Thanks Steve. I haven’t read the book. Fair point. Do they negotiate with Zombies? Are the Zombies sympathetic characters? Can they be reasoned with? The IR of the human dilemma sounds interesting but the ultimate enemy sounds the same.
I have always understood zombies not as an enemy – they are, after all, undead and bereft of intentionality and consciousness, so they cannot set their will against us – but as a problem more akin to a meteor or some other environmental catastrophe that threatens the survival of humanity.

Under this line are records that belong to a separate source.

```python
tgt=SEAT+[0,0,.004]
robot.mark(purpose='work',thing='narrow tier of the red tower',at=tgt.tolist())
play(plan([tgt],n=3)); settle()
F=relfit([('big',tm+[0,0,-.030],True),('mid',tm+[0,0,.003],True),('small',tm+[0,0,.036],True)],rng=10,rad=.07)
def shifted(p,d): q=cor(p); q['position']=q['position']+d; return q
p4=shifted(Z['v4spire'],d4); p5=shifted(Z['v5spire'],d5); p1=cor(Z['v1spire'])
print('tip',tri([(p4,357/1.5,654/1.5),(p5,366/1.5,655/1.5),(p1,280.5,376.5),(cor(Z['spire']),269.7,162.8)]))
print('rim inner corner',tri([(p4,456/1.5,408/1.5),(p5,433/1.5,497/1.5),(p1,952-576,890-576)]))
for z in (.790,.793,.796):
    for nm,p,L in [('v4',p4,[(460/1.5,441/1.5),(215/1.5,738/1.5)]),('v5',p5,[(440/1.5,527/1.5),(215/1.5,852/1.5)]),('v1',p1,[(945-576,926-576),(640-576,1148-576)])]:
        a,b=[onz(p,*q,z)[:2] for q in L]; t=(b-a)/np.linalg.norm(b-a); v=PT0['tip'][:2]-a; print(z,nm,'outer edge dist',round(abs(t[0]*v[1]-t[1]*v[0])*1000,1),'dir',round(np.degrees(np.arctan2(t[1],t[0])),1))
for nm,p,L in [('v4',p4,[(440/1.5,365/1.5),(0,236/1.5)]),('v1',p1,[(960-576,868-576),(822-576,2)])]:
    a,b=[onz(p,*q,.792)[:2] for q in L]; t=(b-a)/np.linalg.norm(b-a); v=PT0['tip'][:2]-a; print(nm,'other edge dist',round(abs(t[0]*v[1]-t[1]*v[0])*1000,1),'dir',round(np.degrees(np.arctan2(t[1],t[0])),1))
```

The politics in these narratives is thus not about good v. evil, or us v. them, but about how different individuals (in the classic zombie stories) or governments (WWZ) find ways to overcome their differences, fears, prejudices, or collective action problems, to coordinate their response to the zombie problem. In many of these narratives, the greatest threat to the survival of humanity is humanity itself, in particular, its inability to recognize its common fate and act accordingly, rather than the zombies themselves (who are, after all, slow moving – at least when they are not zooming — and dim-witted). The politics of global warming may thus be a better analogy to zombie narratives than the Cold War or terrorism.
John, I certainly like your version of the story better than mine. The fact that they are human-like, act, are individuals, not a meteor or earthquake, etc. still makes me nervous that people will draw analogies from a zombie threat to other human threats. I hope you are right.
Dennis Petty- I am Kathy Petty’s Cousin and I am looking forward to meeting Erica the last weekend in July. I have The Army’s Master’s Degree from the Command and General Staff College and over the years have participated in “Wars to make peace.” Our Country’s failure in Vietnam troubled me until I started to look at it from their perspective. From what Vietnam and Iraq cost us, we could have gone in and built nice houses for most of the people. The real cost in lives lost on both sides could not be measured. I will do my best to not try to simplify the enemy and war as we discuss the world.